First-year students Claude Hayes and Abe Marron are both running for senator-at-large positions. Hayes said he came from a high school without a strong sense of community, which inspired him to want to help foster community at the college. Hayes plans to compile information on the college’s resources in one place in order to make it more easily accessible for the student body.
“Things like all of the acronyms used for organizations, figuring out the mail center and even the specifics of the dining room halls were kind of tricky for me to figure out,” Hayes said. “I’d want to compile a single place where all this information is available outright to first-years.”

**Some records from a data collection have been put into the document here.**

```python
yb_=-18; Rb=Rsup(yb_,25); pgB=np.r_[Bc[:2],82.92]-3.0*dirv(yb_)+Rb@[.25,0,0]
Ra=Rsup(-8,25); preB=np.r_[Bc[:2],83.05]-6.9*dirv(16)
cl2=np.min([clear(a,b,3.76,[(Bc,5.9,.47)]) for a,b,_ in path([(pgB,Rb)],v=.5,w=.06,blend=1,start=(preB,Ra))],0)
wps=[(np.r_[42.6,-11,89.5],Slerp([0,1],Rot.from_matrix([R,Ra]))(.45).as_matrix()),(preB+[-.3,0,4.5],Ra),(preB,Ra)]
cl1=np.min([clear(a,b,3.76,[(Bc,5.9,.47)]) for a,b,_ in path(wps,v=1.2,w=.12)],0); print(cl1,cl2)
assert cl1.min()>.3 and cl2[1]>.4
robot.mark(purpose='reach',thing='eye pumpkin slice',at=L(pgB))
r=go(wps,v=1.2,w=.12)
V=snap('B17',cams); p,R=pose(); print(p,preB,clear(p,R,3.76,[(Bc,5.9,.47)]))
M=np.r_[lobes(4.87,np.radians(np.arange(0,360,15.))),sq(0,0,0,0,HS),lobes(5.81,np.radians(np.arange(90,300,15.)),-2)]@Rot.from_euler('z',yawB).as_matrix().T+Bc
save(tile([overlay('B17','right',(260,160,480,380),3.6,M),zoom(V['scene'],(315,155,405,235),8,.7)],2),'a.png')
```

Marron said he has leadership experience from his time as an Eagle Scout, when he developed leadership and organizational skills. He said he plans to use these skills to build community and keep the student body up to date.
“Since I don’t know a lot about specifics on IC yet, my primary plan is currently to foster as much communication as possible, because the best thing anyone can do for themselves — for everybody — is just to make sure everyone’s as informed as possible,” Marron said.
Sophomore Anabel Pimenta Velloso is running to be the varsity athlete senator. She said she wants to build community between athletes and the rest of the student body, as well as support the issues that the college’s student-athletes face.
“I think it’s not really understood, because we’re a Division III school, the level that a lot of us are competing at,” Velloso said. “A lot … is expected of us — time-wise, physically — and we have to be so many places, and oftentimes at once.”
SGC president Rishabh Sen closed out the presentations by thanking the candidates.